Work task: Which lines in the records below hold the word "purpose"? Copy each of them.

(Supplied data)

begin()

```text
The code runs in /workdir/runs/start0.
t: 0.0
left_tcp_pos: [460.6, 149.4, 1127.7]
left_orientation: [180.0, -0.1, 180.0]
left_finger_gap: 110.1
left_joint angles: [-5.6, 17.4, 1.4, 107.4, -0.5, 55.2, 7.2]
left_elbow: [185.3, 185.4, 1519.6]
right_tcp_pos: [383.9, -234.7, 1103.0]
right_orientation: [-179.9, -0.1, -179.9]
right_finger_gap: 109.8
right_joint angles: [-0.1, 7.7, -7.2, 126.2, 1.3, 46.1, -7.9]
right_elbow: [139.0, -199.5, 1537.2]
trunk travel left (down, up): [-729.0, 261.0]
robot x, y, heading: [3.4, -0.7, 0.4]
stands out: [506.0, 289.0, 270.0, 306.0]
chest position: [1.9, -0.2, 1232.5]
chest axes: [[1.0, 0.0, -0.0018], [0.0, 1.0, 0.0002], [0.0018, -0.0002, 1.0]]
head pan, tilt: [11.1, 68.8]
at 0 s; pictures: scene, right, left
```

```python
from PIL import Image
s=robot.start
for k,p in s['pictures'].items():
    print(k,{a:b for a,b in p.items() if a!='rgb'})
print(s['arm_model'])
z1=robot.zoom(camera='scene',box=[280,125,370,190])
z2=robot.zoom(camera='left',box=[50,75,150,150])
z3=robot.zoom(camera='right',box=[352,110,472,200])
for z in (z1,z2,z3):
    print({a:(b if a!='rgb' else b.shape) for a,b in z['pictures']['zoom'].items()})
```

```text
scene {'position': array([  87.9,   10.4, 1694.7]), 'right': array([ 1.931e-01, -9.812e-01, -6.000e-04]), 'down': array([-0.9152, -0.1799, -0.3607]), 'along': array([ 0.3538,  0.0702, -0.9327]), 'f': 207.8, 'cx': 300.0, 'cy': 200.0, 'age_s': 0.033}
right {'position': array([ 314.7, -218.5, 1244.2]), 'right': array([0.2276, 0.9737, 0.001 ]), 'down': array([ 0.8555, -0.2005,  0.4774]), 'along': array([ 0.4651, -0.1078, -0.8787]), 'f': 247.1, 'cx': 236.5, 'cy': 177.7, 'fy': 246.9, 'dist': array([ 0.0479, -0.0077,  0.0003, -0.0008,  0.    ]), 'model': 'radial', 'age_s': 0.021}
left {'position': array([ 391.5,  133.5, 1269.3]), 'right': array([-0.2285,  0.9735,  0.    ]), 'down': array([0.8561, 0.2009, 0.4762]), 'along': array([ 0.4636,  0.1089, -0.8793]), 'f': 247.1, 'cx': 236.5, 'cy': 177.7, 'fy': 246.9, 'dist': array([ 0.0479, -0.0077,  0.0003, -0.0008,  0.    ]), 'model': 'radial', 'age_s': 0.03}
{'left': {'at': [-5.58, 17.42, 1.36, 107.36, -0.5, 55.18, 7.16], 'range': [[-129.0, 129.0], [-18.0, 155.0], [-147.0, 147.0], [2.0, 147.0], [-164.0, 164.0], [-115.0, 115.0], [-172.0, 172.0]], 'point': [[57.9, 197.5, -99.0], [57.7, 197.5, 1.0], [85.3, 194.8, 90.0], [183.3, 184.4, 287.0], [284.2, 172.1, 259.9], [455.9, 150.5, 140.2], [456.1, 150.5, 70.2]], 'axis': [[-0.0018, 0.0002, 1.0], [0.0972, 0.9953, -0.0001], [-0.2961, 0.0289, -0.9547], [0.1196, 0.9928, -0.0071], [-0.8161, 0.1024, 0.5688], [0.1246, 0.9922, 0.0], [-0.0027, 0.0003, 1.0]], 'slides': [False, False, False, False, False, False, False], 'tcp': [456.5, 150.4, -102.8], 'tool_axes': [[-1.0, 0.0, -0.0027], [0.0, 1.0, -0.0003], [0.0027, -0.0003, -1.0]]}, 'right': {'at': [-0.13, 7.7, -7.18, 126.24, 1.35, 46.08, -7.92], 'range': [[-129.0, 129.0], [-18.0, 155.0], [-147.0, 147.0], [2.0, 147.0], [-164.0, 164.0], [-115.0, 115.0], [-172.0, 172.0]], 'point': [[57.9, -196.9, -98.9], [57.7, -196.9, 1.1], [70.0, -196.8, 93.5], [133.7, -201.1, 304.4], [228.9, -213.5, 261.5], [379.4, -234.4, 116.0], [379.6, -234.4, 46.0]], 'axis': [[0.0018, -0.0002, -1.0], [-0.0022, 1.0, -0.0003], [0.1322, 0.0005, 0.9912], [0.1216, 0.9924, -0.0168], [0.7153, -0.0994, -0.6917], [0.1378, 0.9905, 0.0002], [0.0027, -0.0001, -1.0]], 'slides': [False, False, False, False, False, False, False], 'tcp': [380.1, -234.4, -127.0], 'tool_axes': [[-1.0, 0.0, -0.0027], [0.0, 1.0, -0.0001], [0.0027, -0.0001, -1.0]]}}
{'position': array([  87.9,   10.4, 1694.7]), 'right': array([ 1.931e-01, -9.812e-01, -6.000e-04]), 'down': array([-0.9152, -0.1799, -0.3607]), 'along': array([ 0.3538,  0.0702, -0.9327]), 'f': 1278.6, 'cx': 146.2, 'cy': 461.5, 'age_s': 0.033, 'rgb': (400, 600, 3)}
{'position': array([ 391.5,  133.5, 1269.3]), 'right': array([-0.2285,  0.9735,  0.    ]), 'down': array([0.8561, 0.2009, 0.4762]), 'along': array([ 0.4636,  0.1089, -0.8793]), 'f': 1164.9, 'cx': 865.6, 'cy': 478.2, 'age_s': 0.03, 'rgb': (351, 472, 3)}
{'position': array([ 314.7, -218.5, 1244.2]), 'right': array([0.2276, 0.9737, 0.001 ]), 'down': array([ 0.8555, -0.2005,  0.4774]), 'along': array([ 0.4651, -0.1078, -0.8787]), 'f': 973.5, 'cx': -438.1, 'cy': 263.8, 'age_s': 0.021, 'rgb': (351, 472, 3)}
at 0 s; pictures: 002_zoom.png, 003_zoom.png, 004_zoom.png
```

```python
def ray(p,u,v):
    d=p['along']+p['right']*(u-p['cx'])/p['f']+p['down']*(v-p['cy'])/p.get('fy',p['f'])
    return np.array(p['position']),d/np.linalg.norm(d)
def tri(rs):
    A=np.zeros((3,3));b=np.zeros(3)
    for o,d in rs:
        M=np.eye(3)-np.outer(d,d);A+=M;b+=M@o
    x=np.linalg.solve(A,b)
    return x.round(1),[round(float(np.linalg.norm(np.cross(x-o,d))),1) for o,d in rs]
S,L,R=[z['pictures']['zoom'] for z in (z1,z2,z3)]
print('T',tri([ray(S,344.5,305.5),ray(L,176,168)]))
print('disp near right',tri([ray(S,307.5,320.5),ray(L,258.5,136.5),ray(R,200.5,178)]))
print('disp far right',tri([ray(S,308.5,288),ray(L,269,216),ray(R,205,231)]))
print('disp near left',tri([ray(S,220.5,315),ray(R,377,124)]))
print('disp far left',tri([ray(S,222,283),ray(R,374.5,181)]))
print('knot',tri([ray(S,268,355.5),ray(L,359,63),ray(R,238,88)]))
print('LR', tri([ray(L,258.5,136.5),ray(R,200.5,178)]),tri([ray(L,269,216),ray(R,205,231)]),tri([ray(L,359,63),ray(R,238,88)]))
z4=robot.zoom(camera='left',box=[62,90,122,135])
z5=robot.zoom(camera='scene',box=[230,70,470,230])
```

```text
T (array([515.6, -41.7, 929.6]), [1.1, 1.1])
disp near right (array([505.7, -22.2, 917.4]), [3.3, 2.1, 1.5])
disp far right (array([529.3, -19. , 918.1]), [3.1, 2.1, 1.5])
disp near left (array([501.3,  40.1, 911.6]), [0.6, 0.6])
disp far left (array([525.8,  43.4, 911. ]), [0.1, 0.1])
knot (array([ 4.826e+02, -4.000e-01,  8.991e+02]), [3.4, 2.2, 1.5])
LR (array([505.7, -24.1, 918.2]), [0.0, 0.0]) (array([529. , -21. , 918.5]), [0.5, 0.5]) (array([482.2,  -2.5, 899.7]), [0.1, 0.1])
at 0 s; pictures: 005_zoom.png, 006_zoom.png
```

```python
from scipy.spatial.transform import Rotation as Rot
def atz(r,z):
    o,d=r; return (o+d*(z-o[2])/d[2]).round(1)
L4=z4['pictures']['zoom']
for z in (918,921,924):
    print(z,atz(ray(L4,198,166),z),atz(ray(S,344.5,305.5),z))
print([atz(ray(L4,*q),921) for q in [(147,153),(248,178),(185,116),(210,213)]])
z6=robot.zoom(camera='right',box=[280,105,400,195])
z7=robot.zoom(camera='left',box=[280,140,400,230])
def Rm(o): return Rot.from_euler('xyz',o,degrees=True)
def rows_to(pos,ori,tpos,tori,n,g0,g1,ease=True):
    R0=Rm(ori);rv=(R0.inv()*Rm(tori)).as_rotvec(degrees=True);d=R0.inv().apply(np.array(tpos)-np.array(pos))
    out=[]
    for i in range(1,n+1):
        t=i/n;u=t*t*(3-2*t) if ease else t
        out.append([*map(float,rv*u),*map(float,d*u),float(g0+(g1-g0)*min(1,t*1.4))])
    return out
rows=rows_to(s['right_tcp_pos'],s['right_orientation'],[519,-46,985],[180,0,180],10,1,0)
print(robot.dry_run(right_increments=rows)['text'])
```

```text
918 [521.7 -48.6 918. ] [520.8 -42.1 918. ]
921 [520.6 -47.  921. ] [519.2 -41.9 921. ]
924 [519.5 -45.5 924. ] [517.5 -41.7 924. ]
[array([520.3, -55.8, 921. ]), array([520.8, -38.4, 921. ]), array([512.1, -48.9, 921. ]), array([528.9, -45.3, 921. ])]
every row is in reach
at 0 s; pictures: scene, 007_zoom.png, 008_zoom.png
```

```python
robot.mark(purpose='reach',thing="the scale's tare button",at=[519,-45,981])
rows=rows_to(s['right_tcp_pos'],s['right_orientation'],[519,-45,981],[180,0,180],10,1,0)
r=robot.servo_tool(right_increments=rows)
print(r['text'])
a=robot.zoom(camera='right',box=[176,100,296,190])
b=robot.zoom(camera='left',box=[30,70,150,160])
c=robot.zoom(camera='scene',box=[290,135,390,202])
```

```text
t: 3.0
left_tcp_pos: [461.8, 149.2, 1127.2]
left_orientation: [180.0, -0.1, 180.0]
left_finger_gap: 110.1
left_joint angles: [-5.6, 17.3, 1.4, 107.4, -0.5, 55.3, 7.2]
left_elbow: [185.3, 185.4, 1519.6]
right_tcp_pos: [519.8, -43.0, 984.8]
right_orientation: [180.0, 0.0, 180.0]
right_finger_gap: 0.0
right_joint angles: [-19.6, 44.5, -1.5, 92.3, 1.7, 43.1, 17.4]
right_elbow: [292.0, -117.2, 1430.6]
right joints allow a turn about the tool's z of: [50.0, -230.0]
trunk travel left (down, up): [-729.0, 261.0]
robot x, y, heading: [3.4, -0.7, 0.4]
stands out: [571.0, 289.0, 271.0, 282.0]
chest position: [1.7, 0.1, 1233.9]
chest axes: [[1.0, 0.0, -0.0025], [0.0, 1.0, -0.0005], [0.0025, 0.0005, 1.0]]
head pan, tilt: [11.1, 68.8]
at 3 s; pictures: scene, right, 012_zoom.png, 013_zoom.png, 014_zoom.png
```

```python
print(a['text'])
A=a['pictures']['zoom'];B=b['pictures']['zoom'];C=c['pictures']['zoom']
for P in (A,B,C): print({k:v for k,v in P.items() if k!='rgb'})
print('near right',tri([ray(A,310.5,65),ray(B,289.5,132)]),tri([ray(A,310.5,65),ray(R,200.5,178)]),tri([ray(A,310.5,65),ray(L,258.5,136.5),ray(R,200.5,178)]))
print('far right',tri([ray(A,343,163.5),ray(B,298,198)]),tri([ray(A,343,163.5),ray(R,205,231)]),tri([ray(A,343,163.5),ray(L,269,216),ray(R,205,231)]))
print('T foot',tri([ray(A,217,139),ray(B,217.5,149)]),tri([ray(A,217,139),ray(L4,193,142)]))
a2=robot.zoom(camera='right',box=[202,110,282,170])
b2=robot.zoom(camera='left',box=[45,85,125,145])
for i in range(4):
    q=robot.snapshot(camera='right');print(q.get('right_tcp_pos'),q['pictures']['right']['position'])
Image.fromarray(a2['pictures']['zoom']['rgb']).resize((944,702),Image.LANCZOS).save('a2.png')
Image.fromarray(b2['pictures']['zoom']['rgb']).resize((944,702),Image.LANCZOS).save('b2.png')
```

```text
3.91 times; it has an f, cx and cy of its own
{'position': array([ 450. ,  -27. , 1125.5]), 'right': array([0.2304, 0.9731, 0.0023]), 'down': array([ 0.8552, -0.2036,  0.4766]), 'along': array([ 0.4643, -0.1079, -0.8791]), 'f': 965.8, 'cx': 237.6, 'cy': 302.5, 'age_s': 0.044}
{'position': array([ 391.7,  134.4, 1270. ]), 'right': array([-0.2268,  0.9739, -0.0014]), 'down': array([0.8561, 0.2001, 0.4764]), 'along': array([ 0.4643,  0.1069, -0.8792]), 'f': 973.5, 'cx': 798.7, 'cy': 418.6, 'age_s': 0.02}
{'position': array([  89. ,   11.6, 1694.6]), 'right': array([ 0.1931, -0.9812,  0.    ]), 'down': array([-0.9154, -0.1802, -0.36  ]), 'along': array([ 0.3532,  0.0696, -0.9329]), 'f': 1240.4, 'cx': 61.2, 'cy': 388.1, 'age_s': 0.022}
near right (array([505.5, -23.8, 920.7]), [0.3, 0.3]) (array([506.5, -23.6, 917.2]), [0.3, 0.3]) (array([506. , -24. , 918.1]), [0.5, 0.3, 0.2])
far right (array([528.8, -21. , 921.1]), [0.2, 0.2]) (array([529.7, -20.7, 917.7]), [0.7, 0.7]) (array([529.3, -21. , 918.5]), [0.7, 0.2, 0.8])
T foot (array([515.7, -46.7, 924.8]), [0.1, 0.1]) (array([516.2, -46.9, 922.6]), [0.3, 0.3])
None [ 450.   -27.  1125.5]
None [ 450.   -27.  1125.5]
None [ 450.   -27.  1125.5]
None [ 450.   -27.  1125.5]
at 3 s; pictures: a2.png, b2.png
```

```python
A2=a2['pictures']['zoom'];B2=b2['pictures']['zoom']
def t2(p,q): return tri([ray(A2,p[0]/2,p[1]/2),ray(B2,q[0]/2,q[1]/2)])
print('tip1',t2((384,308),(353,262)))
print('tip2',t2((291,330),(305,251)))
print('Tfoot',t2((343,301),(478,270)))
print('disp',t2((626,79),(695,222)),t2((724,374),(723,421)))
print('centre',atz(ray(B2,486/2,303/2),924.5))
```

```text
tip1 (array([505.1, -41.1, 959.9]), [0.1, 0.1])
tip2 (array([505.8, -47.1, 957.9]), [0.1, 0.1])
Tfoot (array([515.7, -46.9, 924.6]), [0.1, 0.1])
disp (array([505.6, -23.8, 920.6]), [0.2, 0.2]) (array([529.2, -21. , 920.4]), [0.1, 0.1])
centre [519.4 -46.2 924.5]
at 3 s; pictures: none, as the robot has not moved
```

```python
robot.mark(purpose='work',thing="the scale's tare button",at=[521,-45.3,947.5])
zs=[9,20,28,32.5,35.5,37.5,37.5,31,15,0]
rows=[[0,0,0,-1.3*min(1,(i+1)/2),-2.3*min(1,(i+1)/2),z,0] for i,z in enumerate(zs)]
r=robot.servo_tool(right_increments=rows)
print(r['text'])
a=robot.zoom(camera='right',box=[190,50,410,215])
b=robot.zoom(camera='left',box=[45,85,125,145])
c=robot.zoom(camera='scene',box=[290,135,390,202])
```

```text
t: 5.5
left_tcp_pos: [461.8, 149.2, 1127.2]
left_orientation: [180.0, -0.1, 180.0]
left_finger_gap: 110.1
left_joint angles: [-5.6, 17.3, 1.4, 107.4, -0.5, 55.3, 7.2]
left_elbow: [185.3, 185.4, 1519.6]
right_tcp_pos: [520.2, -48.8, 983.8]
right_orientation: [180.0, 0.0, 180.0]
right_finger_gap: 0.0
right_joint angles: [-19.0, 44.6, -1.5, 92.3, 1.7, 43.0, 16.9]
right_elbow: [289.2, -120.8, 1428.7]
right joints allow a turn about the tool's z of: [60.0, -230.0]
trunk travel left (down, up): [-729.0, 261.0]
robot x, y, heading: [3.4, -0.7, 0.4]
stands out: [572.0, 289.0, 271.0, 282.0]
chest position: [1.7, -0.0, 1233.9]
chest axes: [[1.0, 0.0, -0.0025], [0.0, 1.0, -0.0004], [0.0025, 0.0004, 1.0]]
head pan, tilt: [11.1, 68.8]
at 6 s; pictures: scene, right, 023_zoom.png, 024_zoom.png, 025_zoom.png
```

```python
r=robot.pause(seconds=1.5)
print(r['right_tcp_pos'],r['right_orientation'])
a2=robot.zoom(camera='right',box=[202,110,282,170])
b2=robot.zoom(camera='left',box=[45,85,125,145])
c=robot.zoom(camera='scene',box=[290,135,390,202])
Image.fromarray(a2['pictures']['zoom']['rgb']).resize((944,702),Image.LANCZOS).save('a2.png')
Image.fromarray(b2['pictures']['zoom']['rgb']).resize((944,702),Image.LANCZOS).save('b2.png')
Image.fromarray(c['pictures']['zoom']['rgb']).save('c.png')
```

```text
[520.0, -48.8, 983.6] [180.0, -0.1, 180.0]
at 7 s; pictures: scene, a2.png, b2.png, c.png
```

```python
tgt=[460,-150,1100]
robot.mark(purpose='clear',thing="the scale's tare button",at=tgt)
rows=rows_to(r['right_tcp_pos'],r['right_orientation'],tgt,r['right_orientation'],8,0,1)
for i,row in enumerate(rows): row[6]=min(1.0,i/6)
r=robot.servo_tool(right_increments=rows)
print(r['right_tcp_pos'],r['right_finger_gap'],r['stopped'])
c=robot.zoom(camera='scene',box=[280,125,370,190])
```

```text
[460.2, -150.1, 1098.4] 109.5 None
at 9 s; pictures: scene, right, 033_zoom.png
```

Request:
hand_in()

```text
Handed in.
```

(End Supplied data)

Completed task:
robot.mark(purpose='reach',thing="the scale's tare button",at=[519,-45,981])
robot.mark(purpose='work',thing="the scale's tare button",at=[521,-45.3,947.5])
robot.mark(purpose='clear',thing="the scale's tare button",at=tgt)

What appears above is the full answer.